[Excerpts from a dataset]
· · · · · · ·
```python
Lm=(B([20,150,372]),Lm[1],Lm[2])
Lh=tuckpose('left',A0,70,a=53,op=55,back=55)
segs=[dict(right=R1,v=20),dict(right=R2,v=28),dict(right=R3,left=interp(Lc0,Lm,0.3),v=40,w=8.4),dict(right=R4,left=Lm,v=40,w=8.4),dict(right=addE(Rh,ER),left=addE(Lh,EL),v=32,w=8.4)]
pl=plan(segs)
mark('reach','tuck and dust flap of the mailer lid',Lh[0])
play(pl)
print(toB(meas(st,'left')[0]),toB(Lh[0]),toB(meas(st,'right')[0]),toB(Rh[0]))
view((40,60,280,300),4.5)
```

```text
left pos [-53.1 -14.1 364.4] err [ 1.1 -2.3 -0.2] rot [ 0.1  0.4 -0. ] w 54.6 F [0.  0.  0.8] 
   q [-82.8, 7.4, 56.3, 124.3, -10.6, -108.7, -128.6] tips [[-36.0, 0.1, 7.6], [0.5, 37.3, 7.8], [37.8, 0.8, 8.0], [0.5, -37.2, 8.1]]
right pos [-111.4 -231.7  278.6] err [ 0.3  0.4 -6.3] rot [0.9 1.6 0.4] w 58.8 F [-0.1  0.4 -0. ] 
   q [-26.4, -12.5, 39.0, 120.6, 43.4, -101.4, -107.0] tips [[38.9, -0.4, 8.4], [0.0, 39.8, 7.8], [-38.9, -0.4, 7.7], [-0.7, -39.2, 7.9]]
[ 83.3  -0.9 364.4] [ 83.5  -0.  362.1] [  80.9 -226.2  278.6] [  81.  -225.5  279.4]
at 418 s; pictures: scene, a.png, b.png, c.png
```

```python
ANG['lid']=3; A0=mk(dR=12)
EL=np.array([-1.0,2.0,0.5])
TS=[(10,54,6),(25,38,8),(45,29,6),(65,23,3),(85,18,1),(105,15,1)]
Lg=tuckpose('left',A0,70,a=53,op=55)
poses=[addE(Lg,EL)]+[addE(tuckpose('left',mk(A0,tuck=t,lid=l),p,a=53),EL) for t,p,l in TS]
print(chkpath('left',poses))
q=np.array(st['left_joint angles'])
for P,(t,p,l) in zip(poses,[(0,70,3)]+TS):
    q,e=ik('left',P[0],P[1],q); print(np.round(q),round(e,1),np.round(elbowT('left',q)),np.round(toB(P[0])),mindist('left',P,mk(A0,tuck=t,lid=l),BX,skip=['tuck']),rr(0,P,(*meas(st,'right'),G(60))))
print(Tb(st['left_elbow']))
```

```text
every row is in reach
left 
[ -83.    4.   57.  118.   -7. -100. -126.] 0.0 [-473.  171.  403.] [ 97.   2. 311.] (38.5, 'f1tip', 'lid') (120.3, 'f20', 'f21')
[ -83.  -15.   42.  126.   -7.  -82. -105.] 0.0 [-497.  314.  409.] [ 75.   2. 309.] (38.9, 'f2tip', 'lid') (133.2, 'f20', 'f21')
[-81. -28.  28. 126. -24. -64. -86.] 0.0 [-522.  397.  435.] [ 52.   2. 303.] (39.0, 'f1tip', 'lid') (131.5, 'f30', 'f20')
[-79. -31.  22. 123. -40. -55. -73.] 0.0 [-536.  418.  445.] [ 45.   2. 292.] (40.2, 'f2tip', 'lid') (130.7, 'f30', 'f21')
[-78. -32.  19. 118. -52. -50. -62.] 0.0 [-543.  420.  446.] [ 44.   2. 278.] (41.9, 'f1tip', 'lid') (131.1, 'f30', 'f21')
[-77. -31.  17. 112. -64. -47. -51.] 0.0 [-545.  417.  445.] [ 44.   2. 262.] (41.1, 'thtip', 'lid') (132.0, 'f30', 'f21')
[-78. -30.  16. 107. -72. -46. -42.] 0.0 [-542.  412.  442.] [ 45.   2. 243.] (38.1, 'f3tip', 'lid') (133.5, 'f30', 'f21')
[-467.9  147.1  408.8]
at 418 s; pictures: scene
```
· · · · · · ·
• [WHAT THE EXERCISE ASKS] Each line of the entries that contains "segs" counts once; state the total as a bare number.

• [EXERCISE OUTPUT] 2